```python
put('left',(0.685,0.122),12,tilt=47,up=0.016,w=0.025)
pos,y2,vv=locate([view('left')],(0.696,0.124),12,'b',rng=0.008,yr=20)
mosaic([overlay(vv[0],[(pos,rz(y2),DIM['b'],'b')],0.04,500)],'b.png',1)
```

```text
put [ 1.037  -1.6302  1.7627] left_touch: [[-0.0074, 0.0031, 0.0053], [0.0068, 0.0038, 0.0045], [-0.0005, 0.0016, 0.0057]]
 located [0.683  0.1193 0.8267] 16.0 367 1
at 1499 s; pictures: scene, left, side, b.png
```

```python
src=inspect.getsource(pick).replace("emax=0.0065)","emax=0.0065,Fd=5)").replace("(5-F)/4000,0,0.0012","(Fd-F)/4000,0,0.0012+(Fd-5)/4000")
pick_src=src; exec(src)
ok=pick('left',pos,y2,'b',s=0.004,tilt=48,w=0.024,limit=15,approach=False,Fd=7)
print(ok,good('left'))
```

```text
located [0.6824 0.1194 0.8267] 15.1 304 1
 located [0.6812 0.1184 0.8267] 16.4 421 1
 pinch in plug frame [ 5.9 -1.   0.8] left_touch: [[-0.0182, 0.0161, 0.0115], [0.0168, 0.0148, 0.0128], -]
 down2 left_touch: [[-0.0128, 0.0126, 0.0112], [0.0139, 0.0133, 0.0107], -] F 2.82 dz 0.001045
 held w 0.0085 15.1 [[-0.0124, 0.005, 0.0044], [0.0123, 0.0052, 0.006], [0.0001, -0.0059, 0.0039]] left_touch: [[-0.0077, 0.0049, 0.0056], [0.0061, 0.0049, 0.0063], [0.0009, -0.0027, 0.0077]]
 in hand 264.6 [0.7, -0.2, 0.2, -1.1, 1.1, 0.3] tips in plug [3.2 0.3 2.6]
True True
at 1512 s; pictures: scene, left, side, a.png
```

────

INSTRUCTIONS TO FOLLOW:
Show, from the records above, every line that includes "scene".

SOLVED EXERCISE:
at 1499 s; pictures: scene, left, side, b.png
at 1512 s; pictures: scene, left, side, a.png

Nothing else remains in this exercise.